Carl Sagan, Charlie Rose, May 27th, 1996 (Watch the clip)
People have always been susceptible to manipulation from snake oil salesman and false prophets, or people that “know” what will happen in the future, but there is a different threat level of the wool being pulled over our eyes, a much more sophisticated and complex orchestration of manipulation through our digital media streams. Not just the threat of being led by false information but being being exposed to an information ecosystem that is so polluted with misinformation that knowing what to believe will force us to subscribe to a fervent level of either skepticism or faith.
Be it fervent skepticism (rejection) or fervent faith (acceptance), both lend themselves to emotive knee-jerk thinking, the former denying anything as true, the latter believing what ever pops up in their increasingly narrowed media stream. Fervent skepticism or faith should be an unnecessary dichotomy but one of habitual default when one does not give oneself time to reason. One way to sit longer with what streams towards us is my notion of epistemic well-being.
Epistemic Well-Being (Checkout my previous post on epistemic well-being)

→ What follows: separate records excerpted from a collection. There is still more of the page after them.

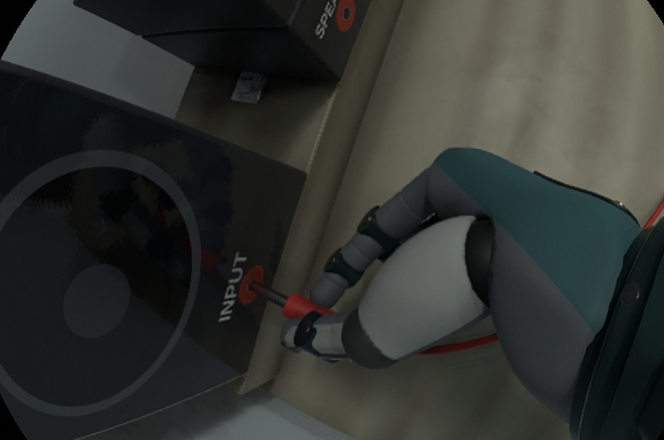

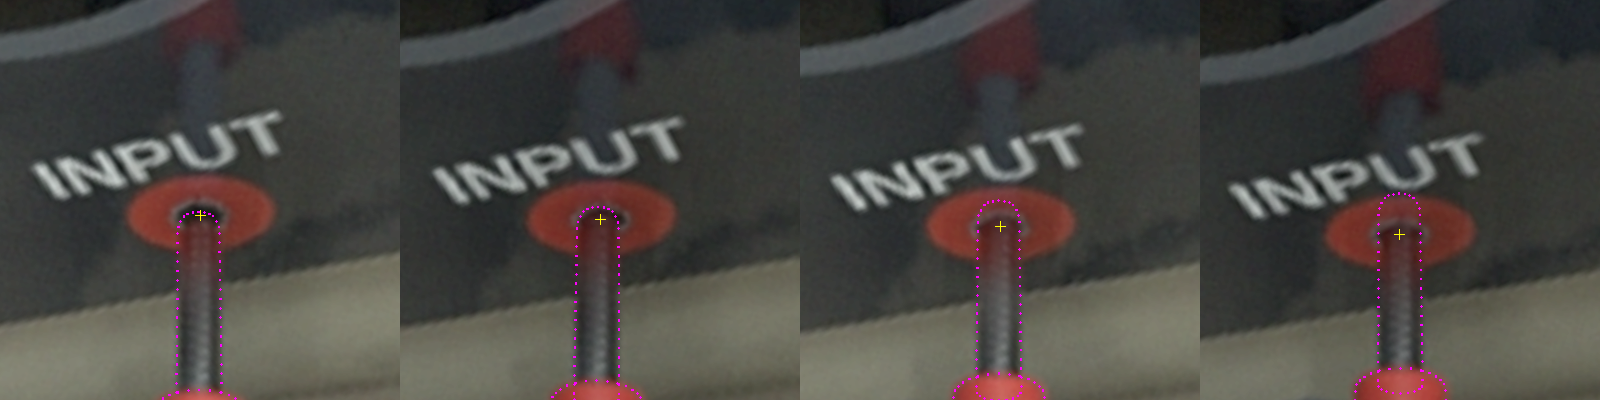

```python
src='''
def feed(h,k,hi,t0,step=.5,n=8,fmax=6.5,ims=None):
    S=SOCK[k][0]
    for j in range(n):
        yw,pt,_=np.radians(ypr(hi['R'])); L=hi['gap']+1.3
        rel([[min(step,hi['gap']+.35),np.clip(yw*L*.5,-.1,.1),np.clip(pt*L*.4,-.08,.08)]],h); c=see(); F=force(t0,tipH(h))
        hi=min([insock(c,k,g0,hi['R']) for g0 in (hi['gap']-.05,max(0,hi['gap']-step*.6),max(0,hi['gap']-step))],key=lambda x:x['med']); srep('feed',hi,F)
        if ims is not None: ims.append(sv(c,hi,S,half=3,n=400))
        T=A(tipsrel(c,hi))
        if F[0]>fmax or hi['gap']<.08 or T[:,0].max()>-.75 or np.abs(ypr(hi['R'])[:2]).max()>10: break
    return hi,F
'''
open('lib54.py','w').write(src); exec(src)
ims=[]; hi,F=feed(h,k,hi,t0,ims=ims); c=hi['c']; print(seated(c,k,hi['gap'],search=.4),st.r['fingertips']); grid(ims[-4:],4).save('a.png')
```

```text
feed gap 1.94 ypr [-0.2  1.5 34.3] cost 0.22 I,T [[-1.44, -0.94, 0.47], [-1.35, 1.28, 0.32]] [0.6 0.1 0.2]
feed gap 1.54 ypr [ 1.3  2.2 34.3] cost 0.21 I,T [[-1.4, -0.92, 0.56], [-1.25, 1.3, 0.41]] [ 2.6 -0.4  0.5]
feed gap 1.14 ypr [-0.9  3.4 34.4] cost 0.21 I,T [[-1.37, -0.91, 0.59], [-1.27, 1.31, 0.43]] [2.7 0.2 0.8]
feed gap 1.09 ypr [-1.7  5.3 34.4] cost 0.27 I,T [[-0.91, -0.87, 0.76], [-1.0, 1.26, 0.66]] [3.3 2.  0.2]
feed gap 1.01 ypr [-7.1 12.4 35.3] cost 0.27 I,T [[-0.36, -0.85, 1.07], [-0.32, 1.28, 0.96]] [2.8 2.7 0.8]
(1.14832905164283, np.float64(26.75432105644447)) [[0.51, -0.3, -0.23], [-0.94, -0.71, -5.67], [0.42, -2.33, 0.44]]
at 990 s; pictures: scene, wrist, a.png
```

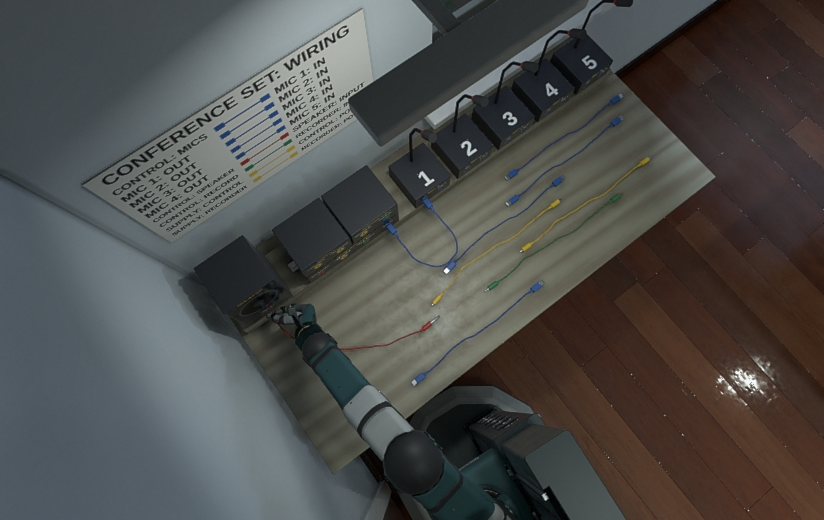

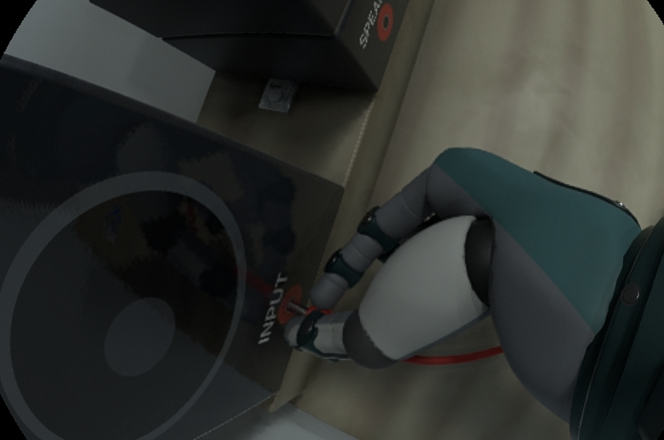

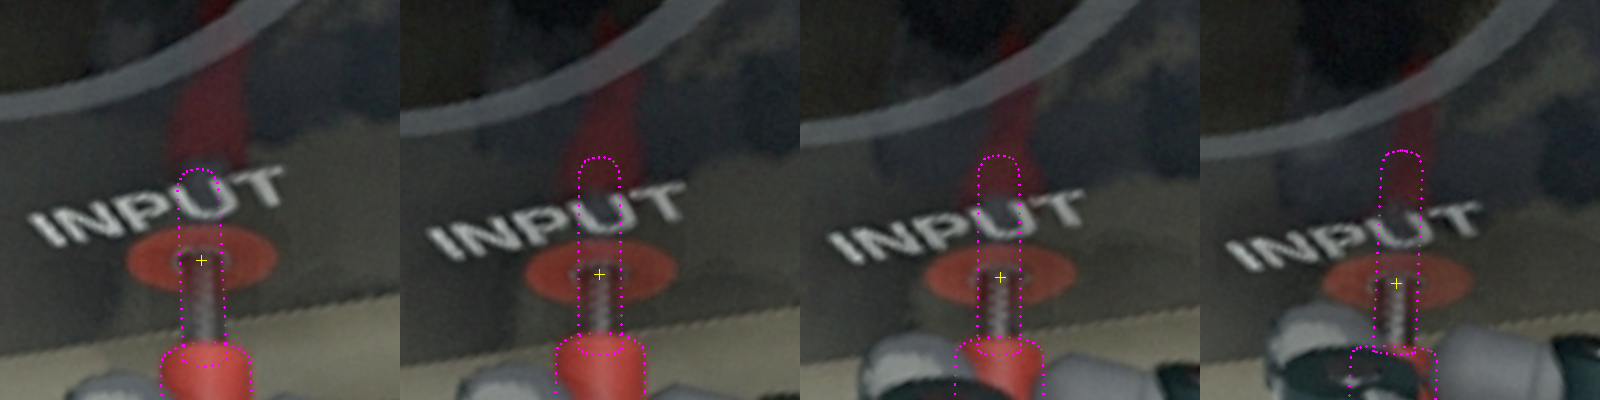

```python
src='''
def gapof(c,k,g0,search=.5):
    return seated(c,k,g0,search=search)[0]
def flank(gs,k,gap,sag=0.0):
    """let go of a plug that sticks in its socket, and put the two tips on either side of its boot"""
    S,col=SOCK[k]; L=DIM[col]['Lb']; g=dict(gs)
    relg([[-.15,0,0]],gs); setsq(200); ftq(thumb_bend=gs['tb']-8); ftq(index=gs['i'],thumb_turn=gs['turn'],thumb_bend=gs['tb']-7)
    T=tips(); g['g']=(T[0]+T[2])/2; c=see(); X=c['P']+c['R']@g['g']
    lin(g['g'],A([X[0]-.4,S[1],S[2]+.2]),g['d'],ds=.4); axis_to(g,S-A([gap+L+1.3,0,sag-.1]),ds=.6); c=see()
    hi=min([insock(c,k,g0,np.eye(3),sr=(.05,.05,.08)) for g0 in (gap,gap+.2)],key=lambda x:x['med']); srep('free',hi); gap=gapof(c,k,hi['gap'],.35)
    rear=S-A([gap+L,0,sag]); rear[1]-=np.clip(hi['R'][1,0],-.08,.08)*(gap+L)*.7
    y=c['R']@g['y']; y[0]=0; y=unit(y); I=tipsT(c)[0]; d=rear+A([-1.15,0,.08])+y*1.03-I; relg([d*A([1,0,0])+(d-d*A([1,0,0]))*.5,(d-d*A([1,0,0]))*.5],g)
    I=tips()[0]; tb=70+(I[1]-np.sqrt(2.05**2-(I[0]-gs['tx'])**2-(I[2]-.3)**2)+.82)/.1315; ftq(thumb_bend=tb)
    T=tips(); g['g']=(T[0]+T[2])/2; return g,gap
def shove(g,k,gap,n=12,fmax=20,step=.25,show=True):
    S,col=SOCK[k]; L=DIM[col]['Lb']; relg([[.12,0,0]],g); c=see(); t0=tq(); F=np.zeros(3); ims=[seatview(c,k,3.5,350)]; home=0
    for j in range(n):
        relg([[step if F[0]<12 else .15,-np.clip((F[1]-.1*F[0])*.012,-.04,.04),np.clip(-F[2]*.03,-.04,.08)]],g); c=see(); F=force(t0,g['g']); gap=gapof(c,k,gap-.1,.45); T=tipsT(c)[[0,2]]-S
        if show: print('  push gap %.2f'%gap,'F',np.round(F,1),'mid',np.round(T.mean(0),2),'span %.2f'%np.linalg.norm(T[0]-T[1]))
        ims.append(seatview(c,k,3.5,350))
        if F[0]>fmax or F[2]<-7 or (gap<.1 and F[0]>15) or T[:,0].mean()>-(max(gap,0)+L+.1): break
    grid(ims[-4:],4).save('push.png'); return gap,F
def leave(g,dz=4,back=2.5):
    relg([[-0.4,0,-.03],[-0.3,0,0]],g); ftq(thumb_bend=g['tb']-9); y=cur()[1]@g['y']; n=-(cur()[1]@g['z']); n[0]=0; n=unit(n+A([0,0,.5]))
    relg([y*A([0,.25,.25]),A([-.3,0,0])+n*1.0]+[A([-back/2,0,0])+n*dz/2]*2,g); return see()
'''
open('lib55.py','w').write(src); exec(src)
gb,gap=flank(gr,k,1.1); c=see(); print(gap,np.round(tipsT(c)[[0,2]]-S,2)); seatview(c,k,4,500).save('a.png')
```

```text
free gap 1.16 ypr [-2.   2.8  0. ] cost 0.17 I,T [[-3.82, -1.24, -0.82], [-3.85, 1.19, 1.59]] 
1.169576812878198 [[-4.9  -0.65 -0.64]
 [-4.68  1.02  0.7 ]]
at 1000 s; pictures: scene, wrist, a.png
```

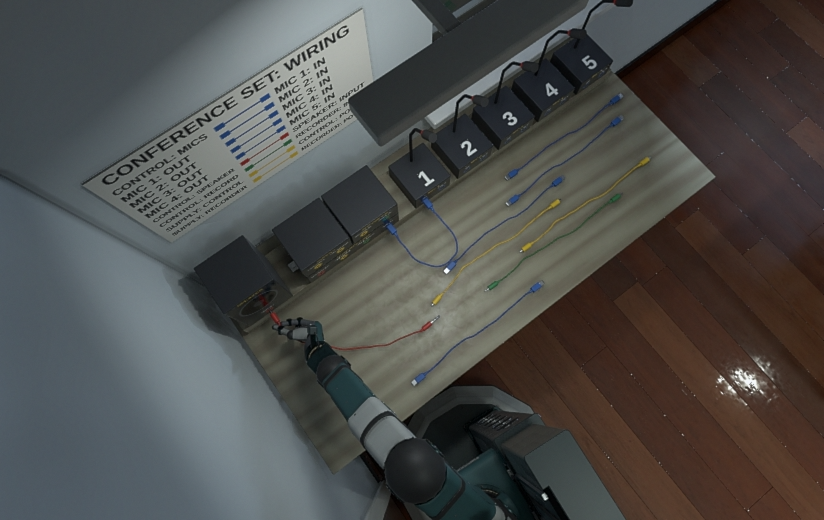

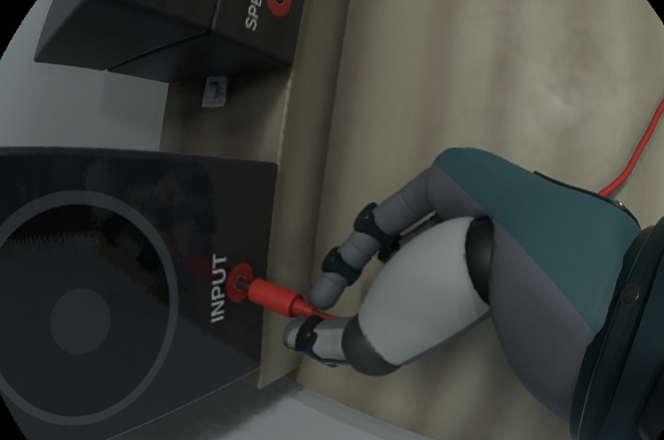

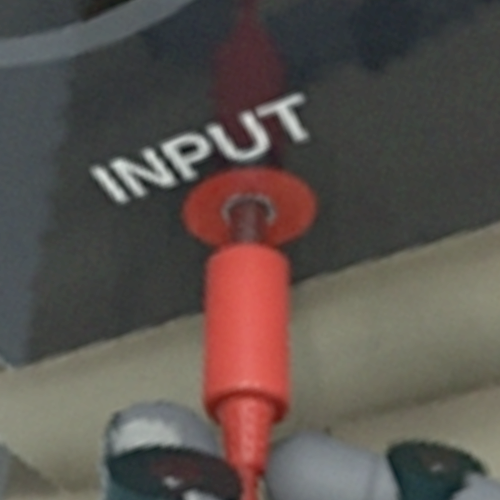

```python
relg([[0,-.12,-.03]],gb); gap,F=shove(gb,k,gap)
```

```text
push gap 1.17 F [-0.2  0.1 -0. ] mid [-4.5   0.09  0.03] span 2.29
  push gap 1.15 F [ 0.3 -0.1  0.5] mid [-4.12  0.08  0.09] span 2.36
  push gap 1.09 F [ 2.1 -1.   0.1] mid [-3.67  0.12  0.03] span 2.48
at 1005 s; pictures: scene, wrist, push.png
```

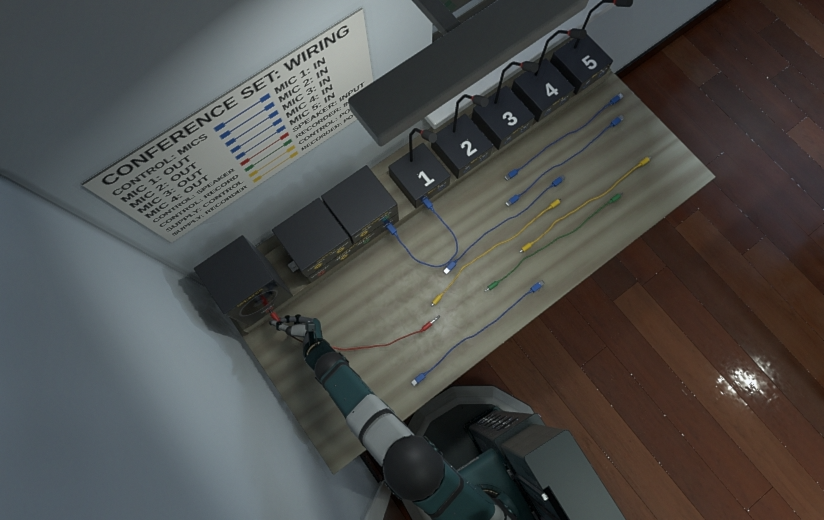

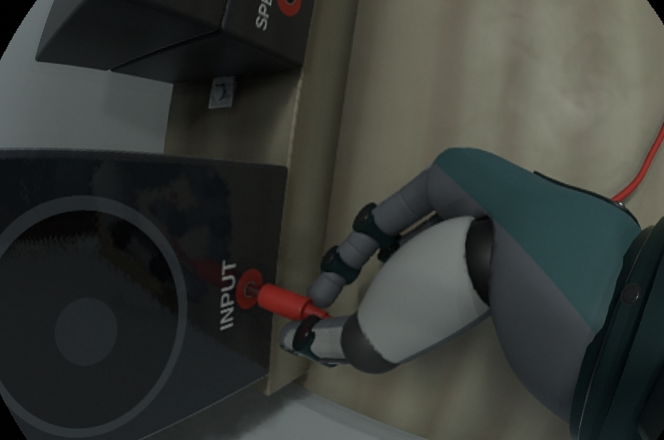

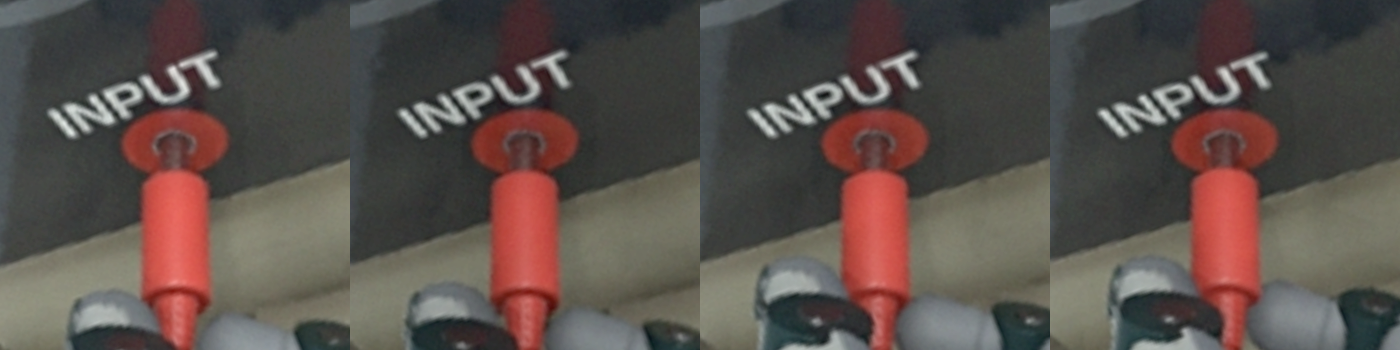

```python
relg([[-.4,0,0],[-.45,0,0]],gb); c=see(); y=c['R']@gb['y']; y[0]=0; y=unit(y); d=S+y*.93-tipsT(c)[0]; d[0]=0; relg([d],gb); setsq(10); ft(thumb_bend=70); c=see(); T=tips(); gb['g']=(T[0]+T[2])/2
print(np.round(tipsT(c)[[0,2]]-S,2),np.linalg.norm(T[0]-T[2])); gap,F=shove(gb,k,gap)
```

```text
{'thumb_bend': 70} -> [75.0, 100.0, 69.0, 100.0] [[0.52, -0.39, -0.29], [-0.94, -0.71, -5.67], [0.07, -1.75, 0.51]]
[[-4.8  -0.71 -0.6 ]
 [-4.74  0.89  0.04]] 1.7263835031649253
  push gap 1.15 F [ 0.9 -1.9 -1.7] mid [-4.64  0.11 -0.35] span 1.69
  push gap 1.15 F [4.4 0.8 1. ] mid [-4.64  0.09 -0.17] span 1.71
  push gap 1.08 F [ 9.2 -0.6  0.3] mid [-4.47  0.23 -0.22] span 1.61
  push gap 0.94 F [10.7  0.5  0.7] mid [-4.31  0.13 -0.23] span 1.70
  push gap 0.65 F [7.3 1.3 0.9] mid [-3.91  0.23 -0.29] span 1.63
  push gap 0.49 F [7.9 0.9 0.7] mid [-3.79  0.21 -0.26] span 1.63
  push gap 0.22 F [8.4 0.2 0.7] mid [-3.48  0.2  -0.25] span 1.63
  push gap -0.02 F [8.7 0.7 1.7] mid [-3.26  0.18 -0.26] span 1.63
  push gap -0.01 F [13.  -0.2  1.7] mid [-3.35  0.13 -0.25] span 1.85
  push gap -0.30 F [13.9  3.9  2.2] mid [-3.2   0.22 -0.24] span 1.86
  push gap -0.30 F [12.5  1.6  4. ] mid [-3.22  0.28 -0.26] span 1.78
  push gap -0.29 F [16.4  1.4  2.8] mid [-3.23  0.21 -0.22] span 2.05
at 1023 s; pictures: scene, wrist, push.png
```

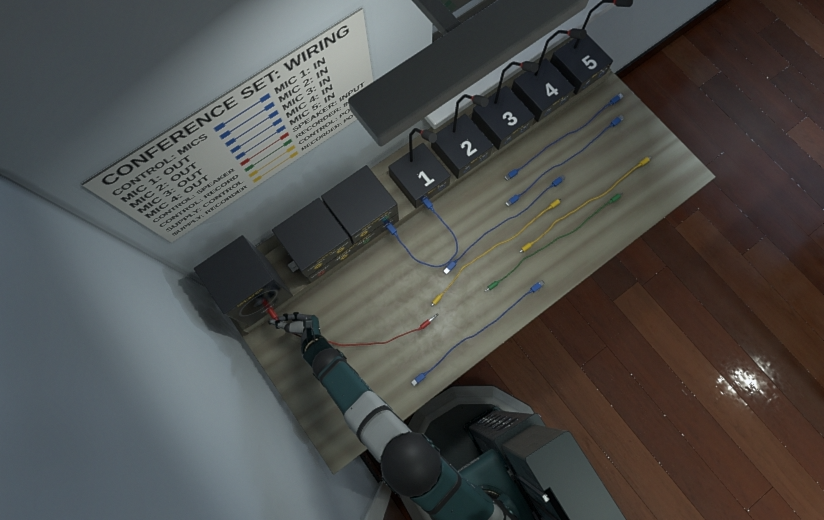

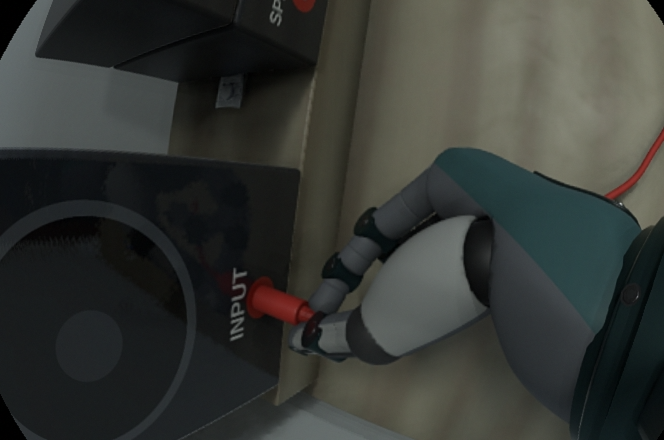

Briefly defined, epistemic well-being is the idea that there are conditions we can uphold in ourselves and society that ensure that notions of knowledge and truth keep well. Like mental or physical well-being, we must intentionally develop habits and build routines in order to improve healthier thinking practices, practices that keep us epistemically well. And if we find ourselves in a state of co-dependency with media streams where deciphering the difference between good and false information is an impossible entanglement, we will need ways enhance our ability to reason through the good, the bad, and the ugly. Perhaps then, media polluted with counterfeit people, won’t really affect us all that much. Unbind your dependency on media streams, by building space for thinking.
Unbound Thinking Spaces: Try the CLU framework
One way to build epistemic well-being is to set up thinking spaces in our lives to sit with information, and to include diverse perspectives into these spaces. Let’s call this Unbound Thinking Spaces where sitting with information means we can look at what is being conveyed, pick apart what we know is likely true regardless of what we want to believe, and observe how others of different perspectives react to the same information. Do you or they have reactions that emotive and knee-jerk? Are they sure of something that is likely or unlikely? Do they have good reasons or vetted evidence to back their opinions? One way to frame discussions is to frame claims of truth as certain, likely, and unlikely.
CLU Framework
Claim X is certain because….followed by reasons and evidence
Claim X is likely because….followed by reasons and evidence
Claim X is unlikely because….followed by reasons and evidence
Claim not-X is certain because….followed by reasons and evidence
Claim not-X is likely because….followed by reasons and evidence
Claim not-X is unlikely because….followed by reasons and evidence
We have time to build this into K-12 classroom culture for sure. But its also an easy habit of mindset to cultivate in ourselves as adults when we or someone emotively makes any claim. Honor our intuitions, not by accepting them, but by acknowledging them and testing them.